« Même les ordinateurs les plus puissants ont leurs limites, et la façon dont ils traitent les calculs conduit invariablement à des erreurs d'arrondi » admet Arnault Ioualalen, directeur général et en charge de la R&D de Numalis. Initialement axée sur la correction des erreurs de calcul des ordinateurs et la validation de codes pour les systèmes embarqués critiques, la start-up, fondée en 2015 après un peu plus de deux ans de recherche, fournit désormais des outils et des standards ISO pour valider les calculs des algorithmes d’IA et multiplier leur précision tout en augmentant les performances. Et pour pousser sa solution sur le marché, la jeune pousse Montpelliéraine vient de boucler un tour de table de 5 millions d’euros auprès d’un groupe d'investisseurs comptant le fonds Definvest du ministère des Armées (géré par Bpifrance), 115K - le fonds de venture capital de La Banque Postale - MBDA et Safran Corporate Ventures.

La start-up, qui a rejoint le cercle des deeptech françaises, travaille à l’adoption de l’IA dans des domaines clés tels que le transport (aéronautique, spatial, ferroviaire, automobile), la défense, la santé ou même la finance et a su s’attirer les faveurs d’investisseurs directement liés à ces secteurs plus exigeants en matière de sécurité. Numalis précise que « de grands noms de l’industrie française, sensibilisés aux enjeux économiques, de fiabilité, et de souveraineté, font déjà confiance » sans toutefois donner de nom. Pour Alexandre Lahousse, chef du service des affaires industrielles et de l’intelligence économique à la Direction Générale de l’Armement (DGA) : « L’intégration progressive de l’IA par la DGA dans certains équipements livrés aux forces impose d’accompagner cette évolution par des solutions de supervision et de contrôle des algorithmes garantissant leur intégrité. Numalis concentre toutes les qualités que le ministère recherche en cette période charnière pour répondre à cette nouvelle étape dans la numérisation du champ de bataille ». En parallèle, elle indique qu’elle s’adresse également aux PME à travers une palette de solutions disponibles en SaaS et sur site.

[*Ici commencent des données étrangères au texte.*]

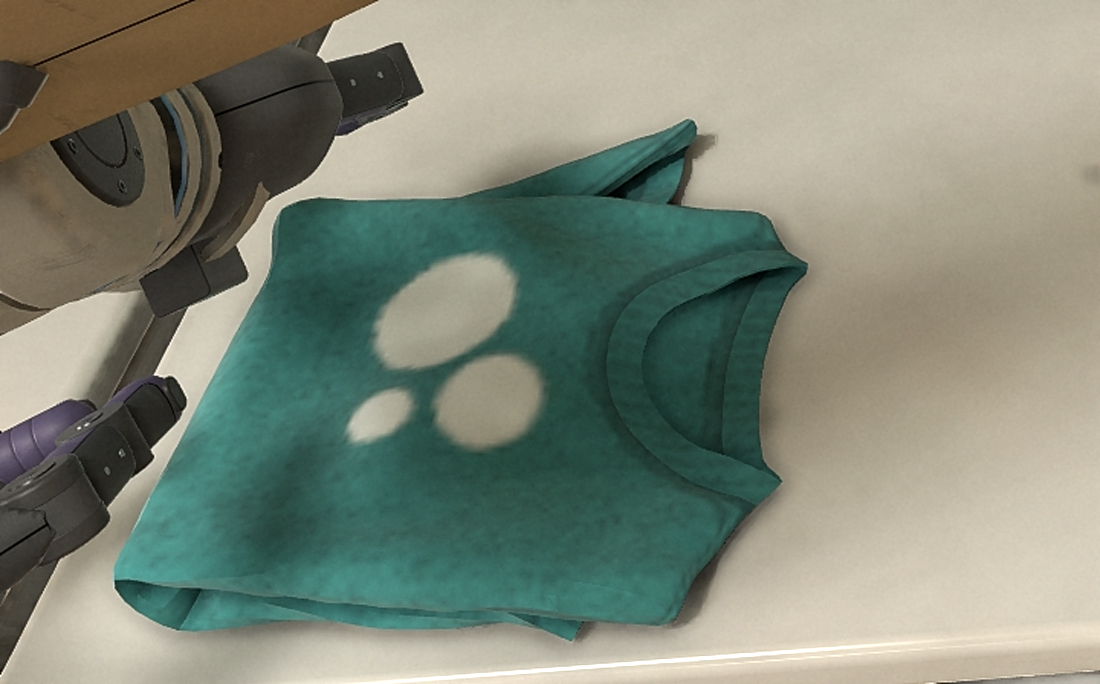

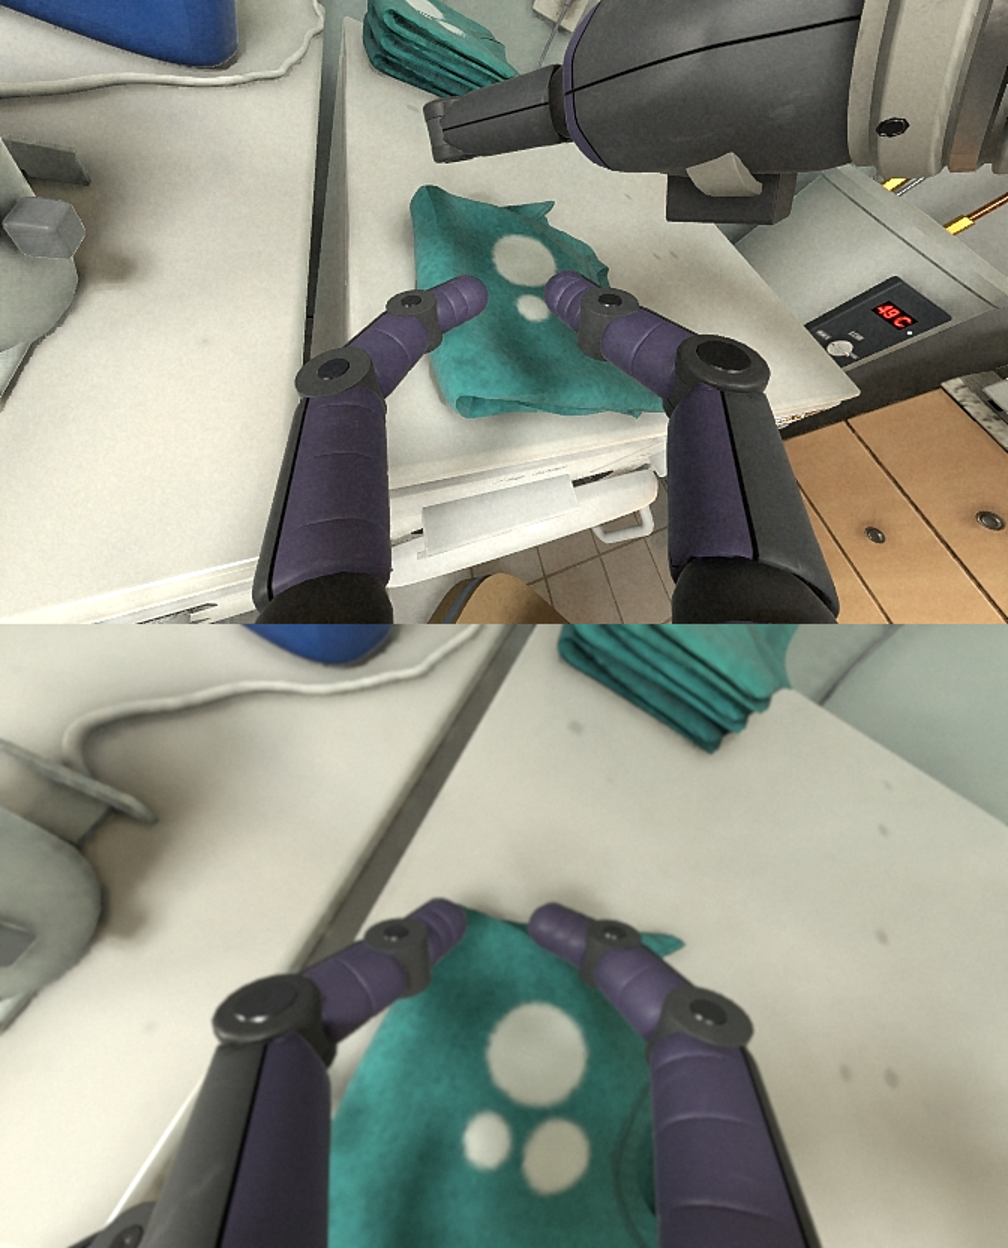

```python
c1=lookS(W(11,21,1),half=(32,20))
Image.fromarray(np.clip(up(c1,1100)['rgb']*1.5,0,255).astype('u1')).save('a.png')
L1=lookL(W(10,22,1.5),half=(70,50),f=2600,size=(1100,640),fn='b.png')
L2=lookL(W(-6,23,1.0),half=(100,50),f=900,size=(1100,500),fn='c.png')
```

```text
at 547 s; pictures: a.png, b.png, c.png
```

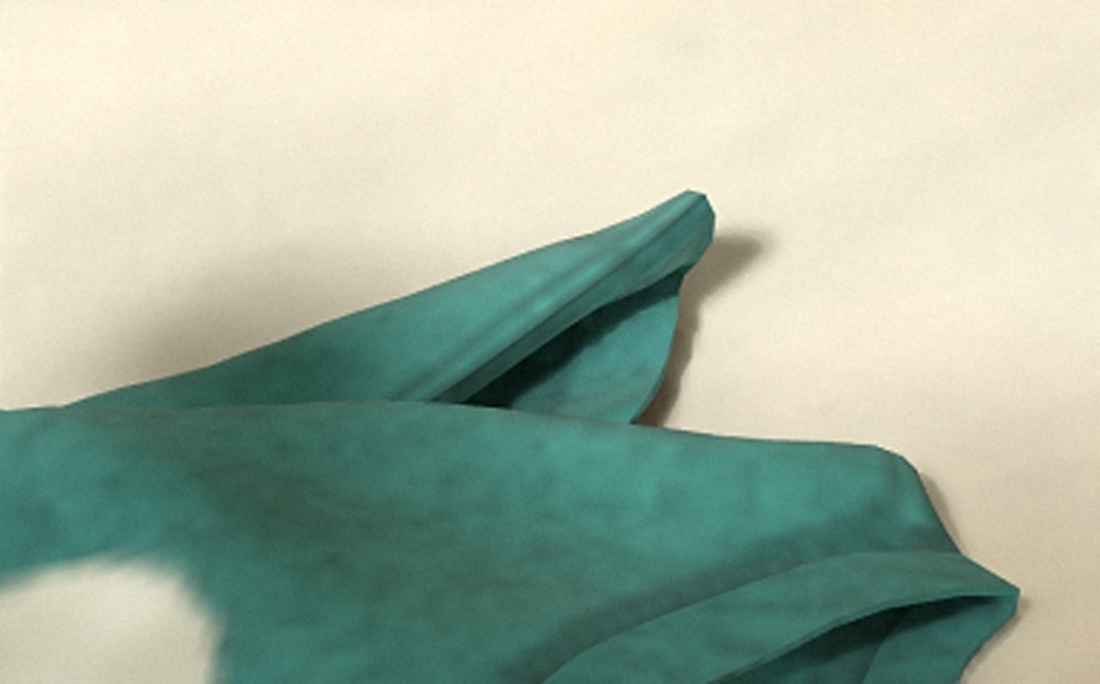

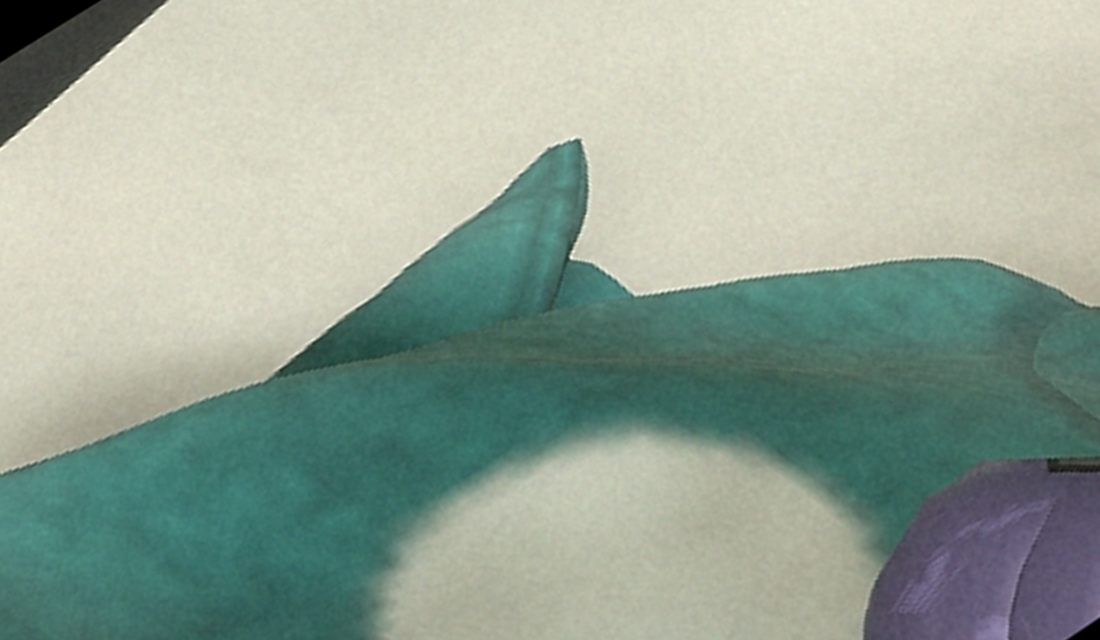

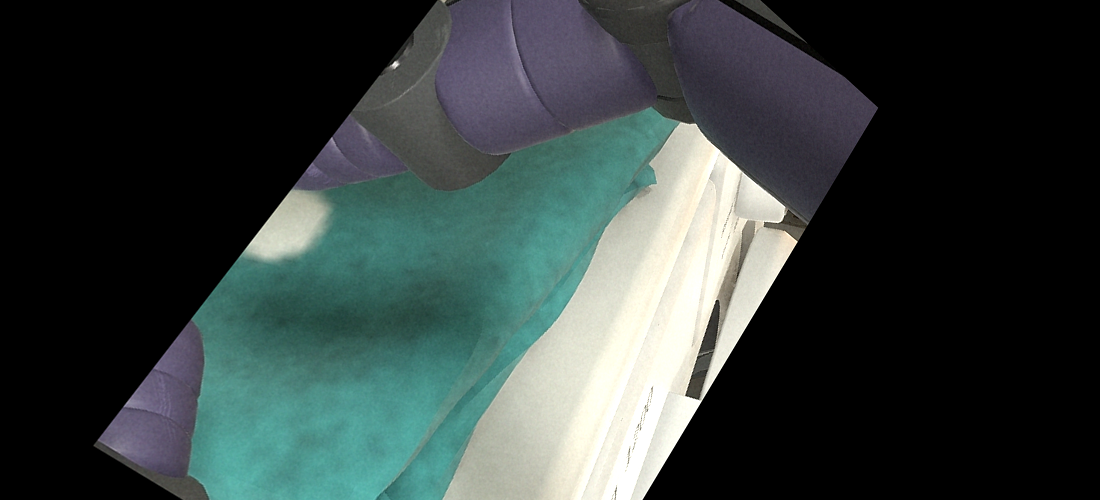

Tester la robustesse et l’explicabilité d’une IA

Son outil, baptisé Saimple, propose de tester la robustesse d’une IA (son bon fonctionnement, et la justesse des résultats) ainsi que l’explicabilité de cette IA (que le résultat soit donné pour les bonnes raisons). La solution de Numalis « s’inscrit en opposition avec les méthodologies statistiques, qui évalue une IA sur des points, et qui ont donc une fiabilité limitée », précise la start-up. Elle ajoute que « les IA ciblées sont les réseaux neuronaux, les supports vecteurs machines et toutes les technologies apparentées au deep machine learning ». À noter que les IA génératives n’entrent pas encore le spectre de Numalis pour la raison suivante : « les NLP (Natural Language Processing) sont empruntes de subjectivité, ne serait-ce que par l’usage, les réponses et leur formulation ». Numalis précise travailler à l’évaluation de ces IA de manière objective et scientifique.

S’ouvrir à l’international et répondre au futur IA Act

Avec ce financement, Numalis compte investir dans sa R&D et accélérer son déploiement à l’international. Pour Arnault Ioualalen, « cette levée de fonds est une étape importante de notre développement. Notre solution a démontré son efficacité et nous avons maintenant les moyens d’accélérer notre présence sur le marché et transformer notre leadership technologique en succès commerciaux. Le développement dans l’Hexagone et en Europe, figure de proue en matière d’encadrement du numérique, reste notre priorité pour l’année 2024. Nous sommes également attentifs à d’autres marchés, notamment l’Amérique du Nord et l’Asie qui restent à ce jour les premiers moteurs de la croissance du marché de l’IA et nous comptons profiter de cette étape importante pour adopter et consolider une véritable approche transversale du marché ».

La jeune pousse se positionne également en tant qu’acteur de référence en matière d’élaboration de standards pour l'IA, au niveau européen et international. « Ces normes serviront de base à la future réglementation européenne sur l’intelligence artificielle, IA Act, qui devrait être finalisée d'ici à 2025 » précise la start-up. Pour mémoire, ce cadre vise à encadrer le développement et l'utilisation des systèmes d'IA au sein de l’Union européenne. Les députés européens ont approuvé le 14 juin dernier ce projet de régulation européenne. La prochaine étape s’avère être plus compliquée ; il s’agit de négocier avec les Etats membres pour finaliser le texte.